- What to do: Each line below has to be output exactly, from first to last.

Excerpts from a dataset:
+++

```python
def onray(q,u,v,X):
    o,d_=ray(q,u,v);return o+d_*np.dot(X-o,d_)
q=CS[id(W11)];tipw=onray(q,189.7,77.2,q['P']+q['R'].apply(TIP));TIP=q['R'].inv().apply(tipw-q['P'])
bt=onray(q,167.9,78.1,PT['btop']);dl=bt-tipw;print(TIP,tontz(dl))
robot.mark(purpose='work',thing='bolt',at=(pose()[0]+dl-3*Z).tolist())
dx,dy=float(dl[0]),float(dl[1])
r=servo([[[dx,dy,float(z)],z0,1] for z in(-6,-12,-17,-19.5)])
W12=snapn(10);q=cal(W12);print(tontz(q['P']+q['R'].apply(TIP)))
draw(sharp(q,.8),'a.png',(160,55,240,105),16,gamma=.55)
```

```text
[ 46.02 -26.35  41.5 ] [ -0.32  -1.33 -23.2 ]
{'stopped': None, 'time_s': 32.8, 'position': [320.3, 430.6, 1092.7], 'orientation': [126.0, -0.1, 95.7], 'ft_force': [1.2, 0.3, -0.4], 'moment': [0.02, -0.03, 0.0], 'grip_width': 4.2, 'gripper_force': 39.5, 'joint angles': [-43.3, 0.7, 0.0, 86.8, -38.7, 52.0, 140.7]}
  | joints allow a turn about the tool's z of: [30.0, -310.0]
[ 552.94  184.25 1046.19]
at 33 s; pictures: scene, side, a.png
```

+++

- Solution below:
```python
def onray(q,u,v,X):
    o,d_=ray(q,u,v);return o+d_*np.dot(X-o,d_)
q=CS[id(W11)];tipw=onray(q,189.7,77.2,q['P']+q['R'].apply(TIP));TIP=q['R'].inv().apply(tipw-q['P'])
bt=onray(q,167.9,78.1,PT['btop']);dl=bt-tipw;print(TIP,tontz(dl))
robot.mark(purpose='work',thing='bolt',at=(pose()[0]+dl-3*Z).tolist())
dx,dy=float(dl[0]),float(dl[1])
r=servo([[[dx,dy,float(z)],z0,1] for z in(-6,-12,-17,-19.5)])
W12=snapn(10);q=cal(W12);print(tontz(q['P']+q['R'].apply(TIP)))
draw(sharp(q,.8),'a.png',(160,55,240,105),16,gamma=.55)
```

```text
[ 46.02 -26.35  41.5 ] [ -0.32  -1.33 -23.2 ]
{'stopped': None, 'time_s': 32.8, 'position': [320.3, 430.6, 1092.7], 'orientation': [126.0, -0.1, 95.7], 'ft_force': [1.2, 0.3, -0.4], 'moment': [0.02, -0.03, 0.0], 'grip_width': 4.2, 'gripper_force': 39.5, 'joint angles': [-43.3, 0.7, 0.0, 86.8, -38.7, 52.0, 140.7]}
  | joints allow a turn about the tool's z of: [30.0, -310.0]
[ 552.94  184.25 1046.19]
at 33 s; pictures: scene, side, a.png
```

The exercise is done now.